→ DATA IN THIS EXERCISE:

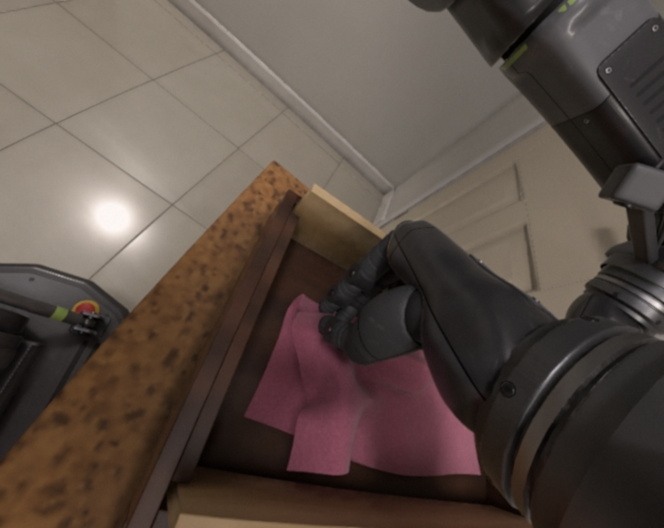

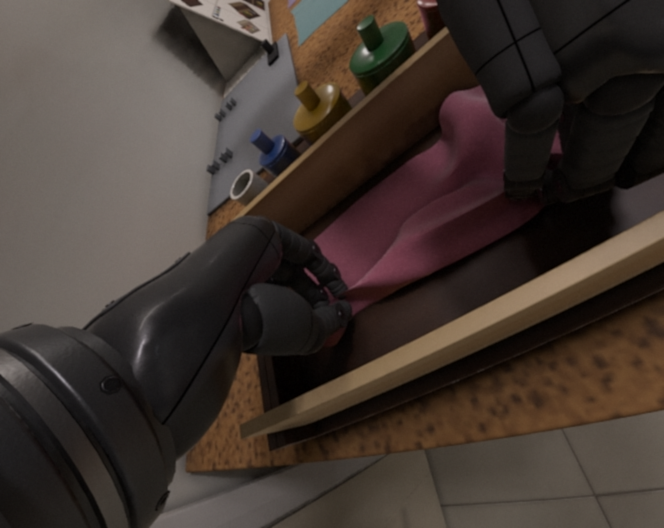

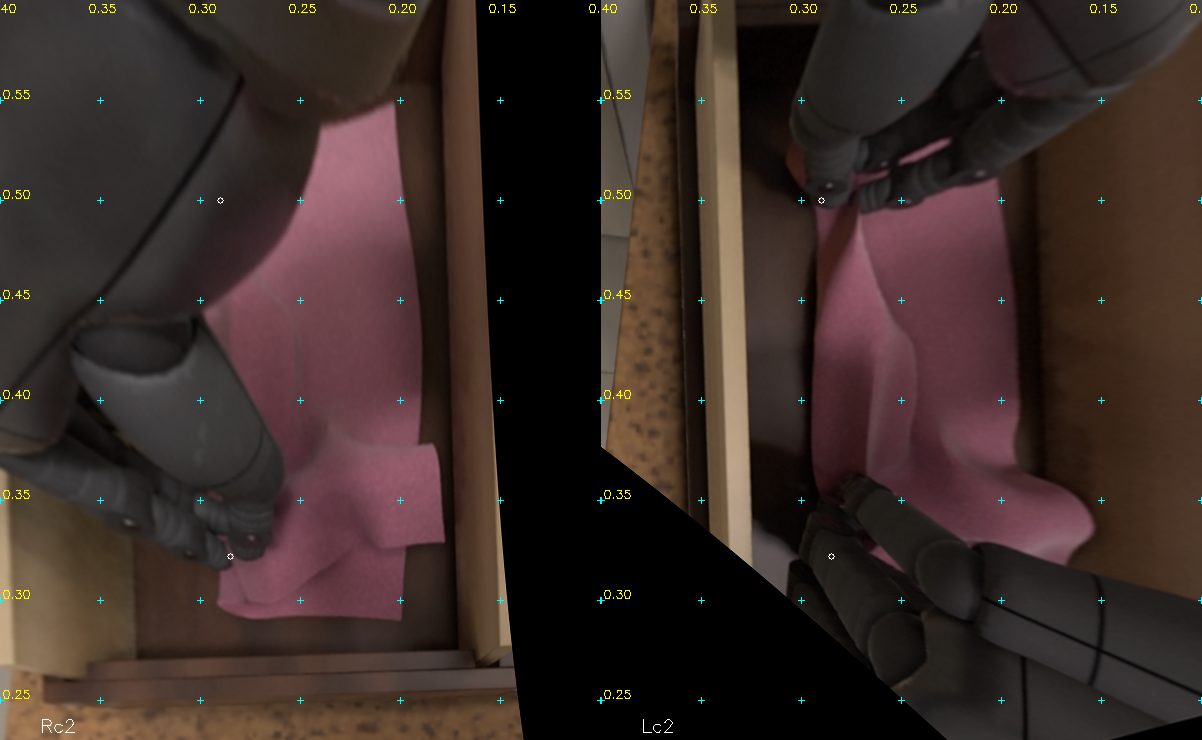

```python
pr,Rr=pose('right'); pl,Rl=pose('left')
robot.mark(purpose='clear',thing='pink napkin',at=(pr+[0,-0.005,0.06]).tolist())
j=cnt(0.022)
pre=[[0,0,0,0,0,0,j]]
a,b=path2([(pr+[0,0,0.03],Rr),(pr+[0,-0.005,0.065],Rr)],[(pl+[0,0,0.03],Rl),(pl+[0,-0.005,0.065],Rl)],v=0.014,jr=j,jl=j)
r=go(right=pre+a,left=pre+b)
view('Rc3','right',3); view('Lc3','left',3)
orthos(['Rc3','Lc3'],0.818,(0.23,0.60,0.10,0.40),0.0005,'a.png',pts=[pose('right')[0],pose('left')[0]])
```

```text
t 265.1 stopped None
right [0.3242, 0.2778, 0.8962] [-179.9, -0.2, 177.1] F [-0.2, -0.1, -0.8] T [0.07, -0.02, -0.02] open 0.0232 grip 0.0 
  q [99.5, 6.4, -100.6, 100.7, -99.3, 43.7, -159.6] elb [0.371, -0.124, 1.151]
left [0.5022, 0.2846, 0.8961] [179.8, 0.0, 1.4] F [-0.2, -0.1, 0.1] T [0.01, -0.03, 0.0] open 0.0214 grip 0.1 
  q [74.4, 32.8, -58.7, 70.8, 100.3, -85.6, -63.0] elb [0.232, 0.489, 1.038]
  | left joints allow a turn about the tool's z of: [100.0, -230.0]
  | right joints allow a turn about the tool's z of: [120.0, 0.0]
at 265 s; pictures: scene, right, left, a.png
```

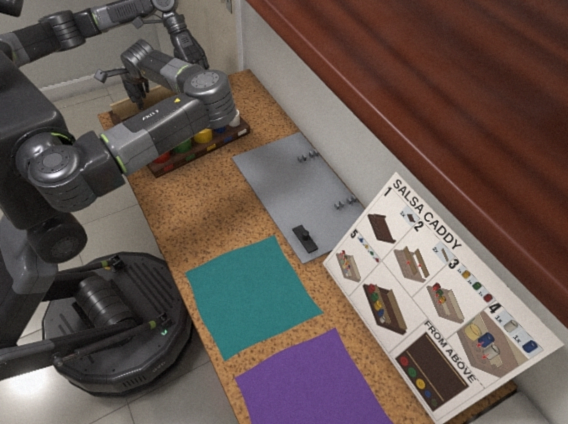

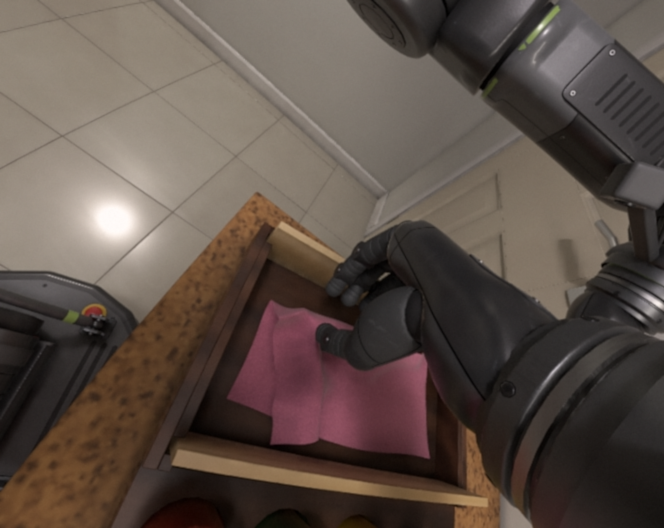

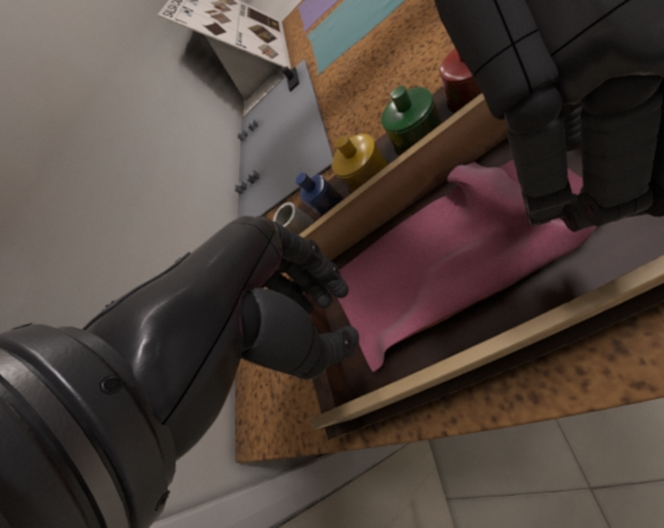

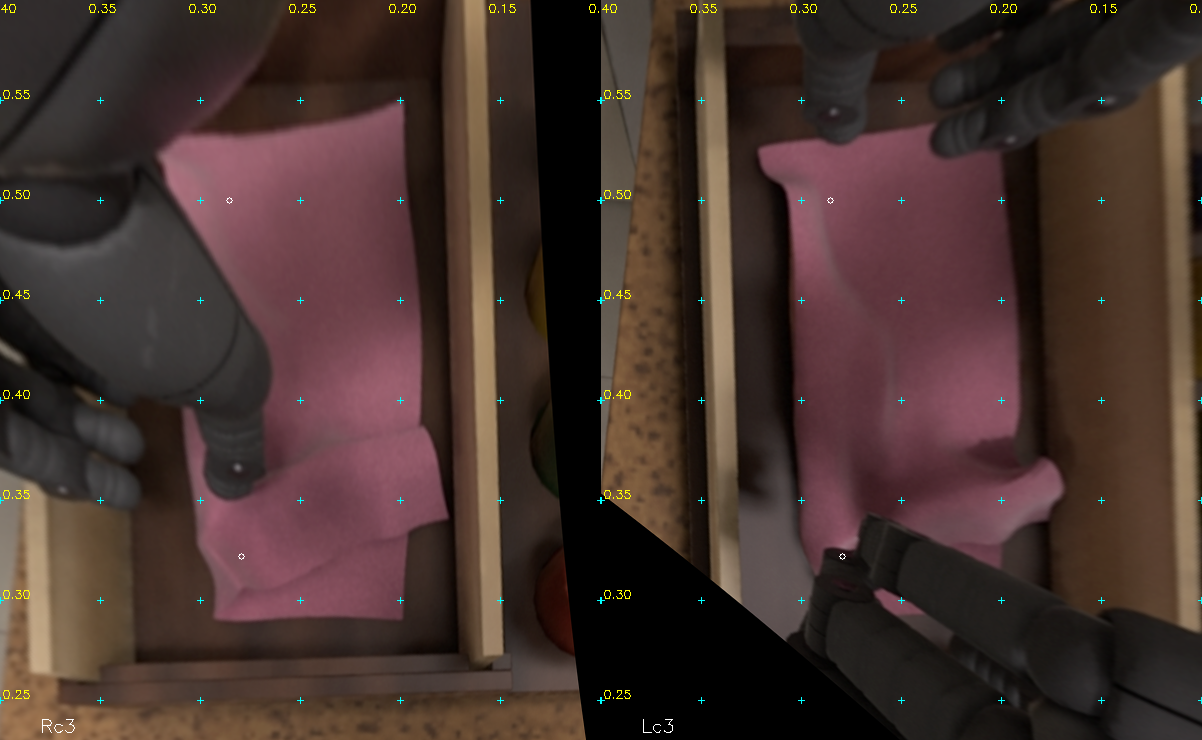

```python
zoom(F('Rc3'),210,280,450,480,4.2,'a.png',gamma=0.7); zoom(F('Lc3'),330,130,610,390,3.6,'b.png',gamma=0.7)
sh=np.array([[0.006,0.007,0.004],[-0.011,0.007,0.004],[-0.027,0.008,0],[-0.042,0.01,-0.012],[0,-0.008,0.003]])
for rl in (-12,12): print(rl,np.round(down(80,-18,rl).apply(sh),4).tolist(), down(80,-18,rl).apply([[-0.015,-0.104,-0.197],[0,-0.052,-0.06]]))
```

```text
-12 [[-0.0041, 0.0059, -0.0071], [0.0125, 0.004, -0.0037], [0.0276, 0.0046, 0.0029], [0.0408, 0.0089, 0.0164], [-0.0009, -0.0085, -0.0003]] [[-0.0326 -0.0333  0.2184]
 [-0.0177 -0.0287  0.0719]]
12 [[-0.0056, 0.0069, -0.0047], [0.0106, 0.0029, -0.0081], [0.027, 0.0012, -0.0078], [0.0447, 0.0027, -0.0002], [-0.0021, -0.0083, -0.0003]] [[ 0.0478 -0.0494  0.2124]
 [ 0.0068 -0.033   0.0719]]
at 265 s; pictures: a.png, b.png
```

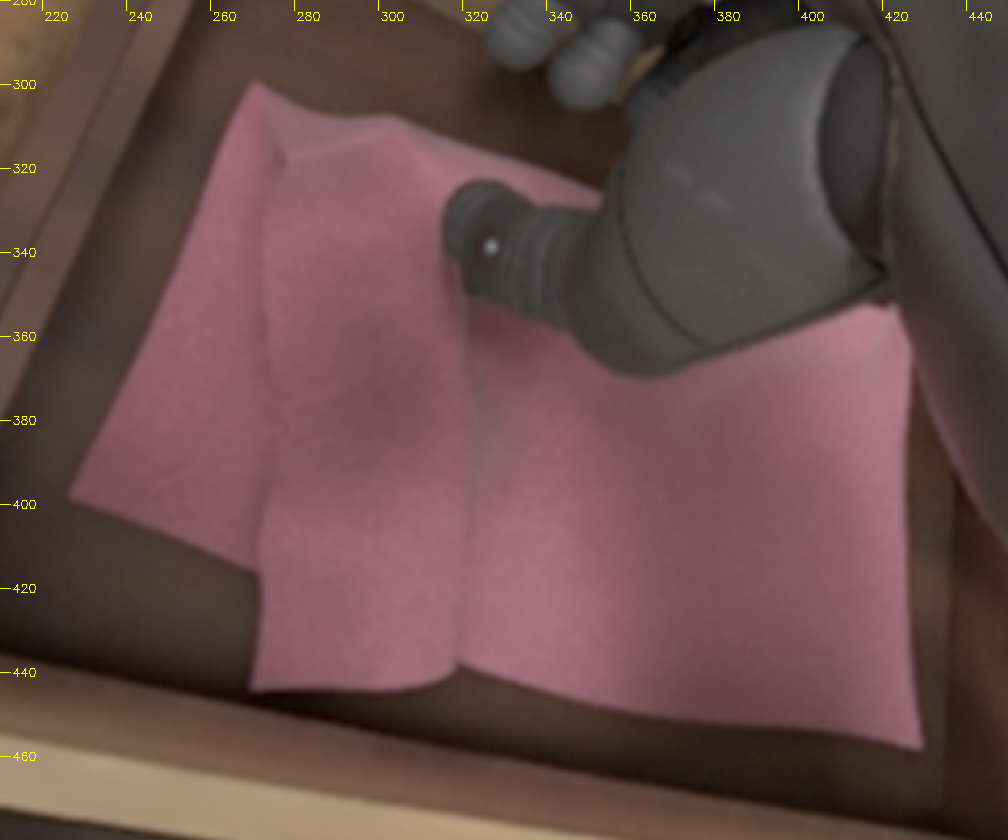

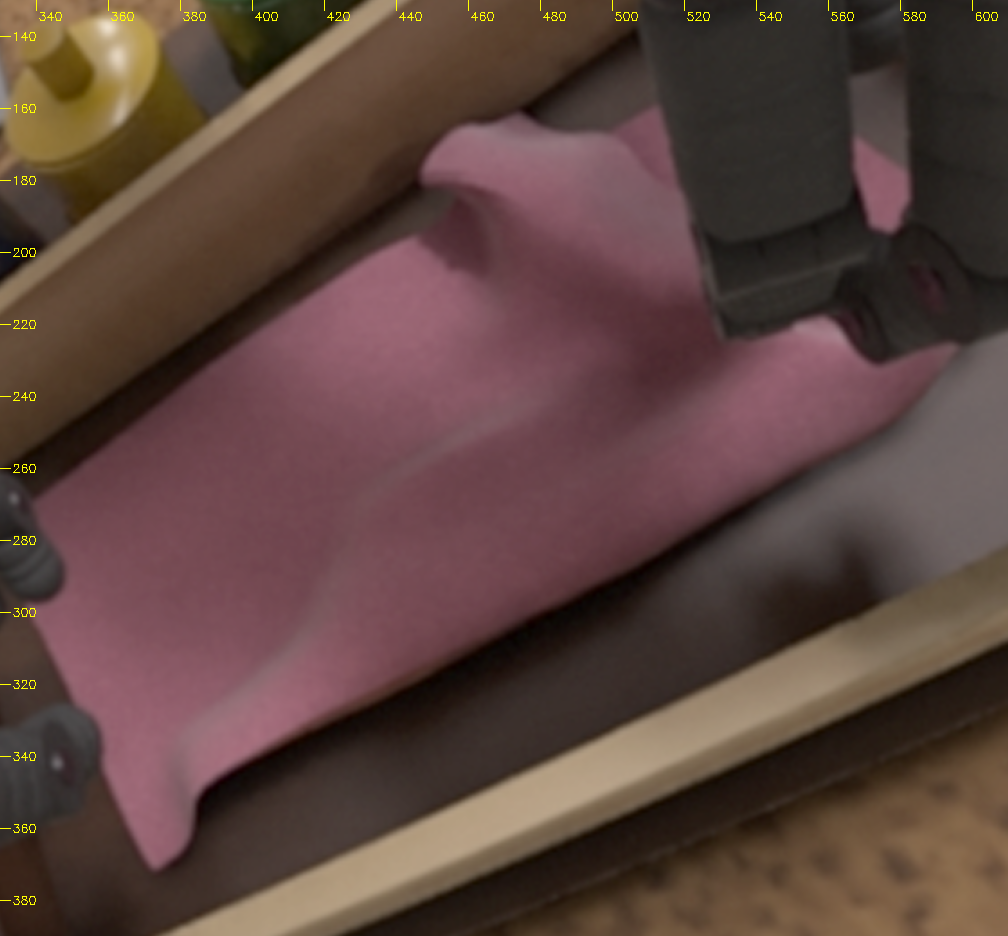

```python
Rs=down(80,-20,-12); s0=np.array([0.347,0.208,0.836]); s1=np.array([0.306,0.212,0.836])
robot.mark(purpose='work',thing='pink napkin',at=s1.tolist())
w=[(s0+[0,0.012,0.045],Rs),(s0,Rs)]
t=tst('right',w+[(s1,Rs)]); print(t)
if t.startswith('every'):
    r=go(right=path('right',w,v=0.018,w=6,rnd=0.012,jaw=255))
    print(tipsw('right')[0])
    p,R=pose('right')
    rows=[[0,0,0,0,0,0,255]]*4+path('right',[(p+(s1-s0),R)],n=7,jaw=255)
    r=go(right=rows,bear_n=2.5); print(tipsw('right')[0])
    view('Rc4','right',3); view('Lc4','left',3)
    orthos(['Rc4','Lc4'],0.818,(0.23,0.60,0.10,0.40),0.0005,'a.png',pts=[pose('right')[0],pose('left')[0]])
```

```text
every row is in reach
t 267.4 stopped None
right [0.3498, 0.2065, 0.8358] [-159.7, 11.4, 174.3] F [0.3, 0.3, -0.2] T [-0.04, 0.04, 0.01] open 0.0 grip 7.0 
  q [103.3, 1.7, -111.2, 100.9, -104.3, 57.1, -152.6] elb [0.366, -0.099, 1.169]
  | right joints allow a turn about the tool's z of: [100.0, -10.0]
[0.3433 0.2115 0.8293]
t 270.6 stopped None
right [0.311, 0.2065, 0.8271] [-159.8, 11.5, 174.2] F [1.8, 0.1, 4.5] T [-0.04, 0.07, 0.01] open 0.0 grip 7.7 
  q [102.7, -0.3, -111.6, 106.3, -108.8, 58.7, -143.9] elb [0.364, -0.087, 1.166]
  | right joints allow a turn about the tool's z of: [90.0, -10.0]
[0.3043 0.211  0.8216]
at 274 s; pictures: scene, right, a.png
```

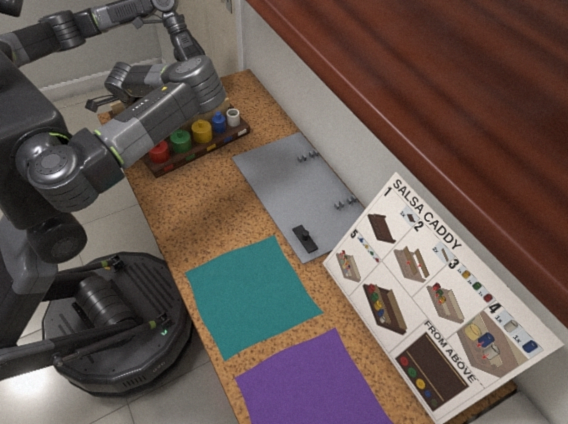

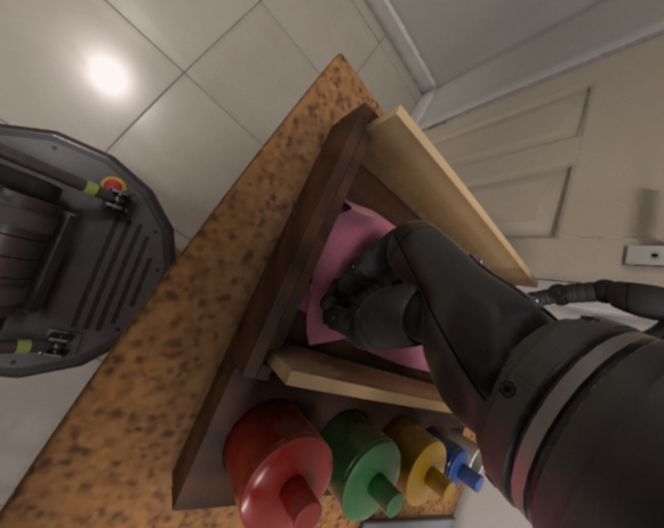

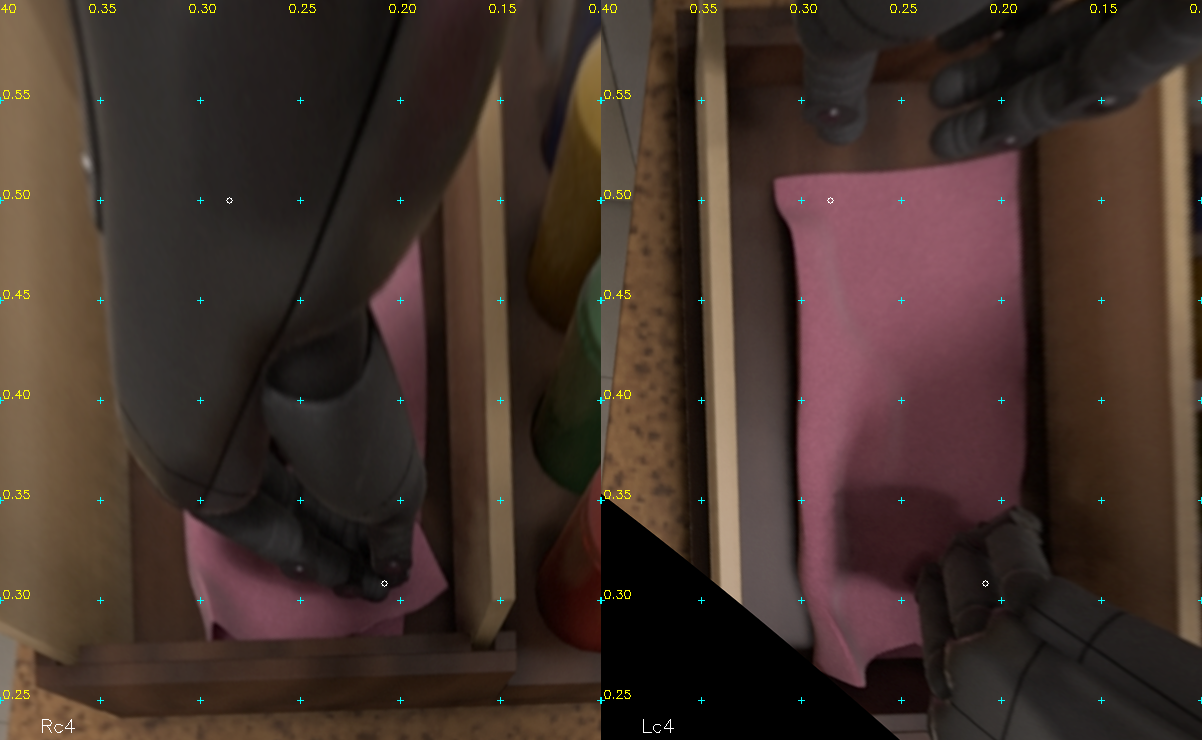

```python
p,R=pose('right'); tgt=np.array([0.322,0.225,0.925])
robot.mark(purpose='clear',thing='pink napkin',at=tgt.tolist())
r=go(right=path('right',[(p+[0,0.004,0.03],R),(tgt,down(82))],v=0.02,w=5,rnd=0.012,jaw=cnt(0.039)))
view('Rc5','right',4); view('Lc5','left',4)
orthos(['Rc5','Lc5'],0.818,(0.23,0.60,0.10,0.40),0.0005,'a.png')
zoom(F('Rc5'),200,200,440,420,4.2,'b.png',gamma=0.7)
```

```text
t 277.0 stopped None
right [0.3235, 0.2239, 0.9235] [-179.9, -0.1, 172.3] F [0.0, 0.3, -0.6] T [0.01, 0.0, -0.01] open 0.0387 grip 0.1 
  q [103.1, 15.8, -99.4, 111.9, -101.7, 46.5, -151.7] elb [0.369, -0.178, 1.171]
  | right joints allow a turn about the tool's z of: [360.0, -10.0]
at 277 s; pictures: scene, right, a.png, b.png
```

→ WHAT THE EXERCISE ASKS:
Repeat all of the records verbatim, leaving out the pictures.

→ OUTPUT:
```python
pr,Rr=pose('right'); pl,Rl=pose('left')
robot.mark(purpose='clear',thing='pink napkin',at=(pr+[0,-0.005,0.06]).tolist())
j=cnt(0.022)
pre=[[0,0,0,0,0,0,j]]
a,b=path2([(pr+[0,0,0.03],Rr),(pr+[0,-0.005,0.065],Rr)],[(pl+[0,0,0.03],Rl),(pl+[0,-0.005,0.065],Rl)],v=0.014,jr=j,jl=j)
r=go(right=pre+a,left=pre+b)
view('Rc3','right',3); view('Lc3','left',3)
orthos(['Rc3','Lc3'],0.818,(0.23,0.60,0.10,0.40),0.0005,'a.png',pts=[pose('right')[0],pose('left')[0]])
```

```text
t 265.1 stopped None
right [0.3242, 0.2778, 0.8962] [-179.9, -0.2, 177.1] F [-0.2, -0.1, -0.8] T [0.07, -0.02, -0.02] open 0.0232 grip 0.0 
  q [99.5, 6.4, -100.6, 100.7, -99.3, 43.7, -159.6] elb [0.371, -0.124, 1.151]
left [0.5022, 0.2846, 0.8961] [179.8, 0.0, 1.4] F [-0.2, -0.1, 0.1] T [0.01, -0.03, 0.0] open 0.0214 grip 0.1 
  q [74.4, 32.8, -58.7, 70.8, 100.3, -85.6, -63.0] elb [0.232, 0.489, 1.038]
  | left joints allow a turn about the tool's z of: [100.0, -230.0]
  | right joints allow a turn about the tool's z of: [120.0, 0.0]
at 265 s; pictures: scene, right, left, a.png
```





```python
zoom(F('Rc3'),210,280,450,480,4.2,'a.png',gamma=0.7); zoom(F('Lc3'),330,130,610,390,3.6,'b.png',gamma=0.7)
sh=np.array([[0.006,0.007,0.004],[-0.011,0.007,0.004],[-0.027,0.008,0],[-0.042,0.01,-0.012],[0,-0.008,0.003]])
for rl in (-12,12): print(rl,np.round(down(80,-18,rl).apply(sh),4).tolist(), down(80,-18,rl).apply([[-0.015,-0.104,-0.197],[0,-0.052,-0.06]]))
```

```text
-12 [[-0.0041, 0.0059, -0.0071], [0.0125, 0.004, -0.0037], [0.0276, 0.0046, 0.0029], [0.0408, 0.0089, 0.0164], [-0.0009, -0.0085, -0.0003]] [[-0.0326 -0.0333  0.2184]
 [-0.0177 -0.0287  0.0719]]
12 [[-0.0056, 0.0069, -0.0047], [0.0106, 0.0029, -0.0081], [0.027, 0.0012, -0.0078], [0.0447, 0.0027, -0.0002], [-0.0021, -0.0083, -0.0003]] [[ 0.0478 -0.0494  0.2124]
 [ 0.0068 -0.033   0.0719]]
at 265 s; pictures: a.png, b.png
```



```python
Rs=down(80,-20,-12); s0=np.array([0.347,0.208,0.836]); s1=np.array([0.306,0.212,0.836])
robot.mark(purpose='work',thing='pink napkin',at=s1.tolist())
w=[(s0+[0,0.012,0.045],Rs),(s0,Rs)]
t=tst('right',w+[(s1,Rs)]); print(t)
if t.startswith('every'):
    r=go(right=path('right',w,v=0.018,w=6,rnd=0.012,jaw=255))
    print(tipsw('right')[0])
    p,R=pose('right')
    rows=[[0,0,0,0,0,0,255]]*4+path('right',[(p+(s1-s0),R)],n=7,jaw=255)
    r=go(right=rows,bear_n=2.5); print(tipsw('right')[0])
    view('Rc4','right',3); view('Lc4','left',3)
    orthos(['Rc4','Lc4'],0.818,(0.23,0.60,0.10,0.40),0.0005,'a.png',pts=[pose('right')[0],pose('left')[0]])
```

```text
every row is in reach
t 267.4 stopped None
right [0.3498, 0.2065, 0.8358] [-159.7, 11.4, 174.3] F [0.3, 0.3, -0.2] T [-0.04, 0.04, 0.01] open 0.0 grip 7.0 
  q [103.3, 1.7, -111.2, 100.9, -104.3, 57.1, -152.6] elb [0.366, -0.099, 1.169]
  | right joints allow a turn about the tool's z of: [100.0, -10.0]
[0.3433 0.2115 0.8293]
t 270.6 stopped None
right [0.311, 0.2065, 0.8271] [-159.8, 11.5, 174.2] F [1.8, 0.1, 4.5] T [-0.04, 0.07, 0.01] open 0.0 grip 7.7 
  q [102.7, -0.3, -111.6, 106.3, -108.8, 58.7, -143.9] elb [0.364, -0.087, 1.166]
  | right joints allow a turn about the tool's z of: [90.0, -10.0]
[0.3043 0.211  0.8216]
at 274 s; pictures: scene, right, a.png
```




```python
p,R=pose('right'); tgt=np.array([0.322,0.225,0.925])
robot.mark(purpose='clear',thing='pink napkin',at=tgt.tolist())
r=go(right=path('right',[(p+[0,0.004,0.03],R),(tgt,down(82))],v=0.02,w=5,rnd=0.012,jaw=cnt(0.039)))
view('Rc5','right',4); view('Lc5','left',4)
orthos(['Rc5','Lc5'],0.818,(0.23,0.60,0.10,0.40),0.0005,'a.png')
zoom(F('Rc5'),200,200,440,420,4.2,'b.png',gamma=0.7)
```

```text
t 277.0 stopped None
right [0.3235, 0.2239, 0.9235] [-179.9, -0.1, 172.3] F [0.0, 0.3, -0.6] T [0.01, 0.0, -0.01] open 0.0387 grip 0.1 
  q [103.1, 15.8, -99.4, 111.9, -101.7, 46.5, -151.7] elb [0.369, -0.178, 1.171]
  | right joints allow a turn about the tool's z of: [360.0, -10.0]
at 277 s; pictures: scene, right, a.png, b.png
```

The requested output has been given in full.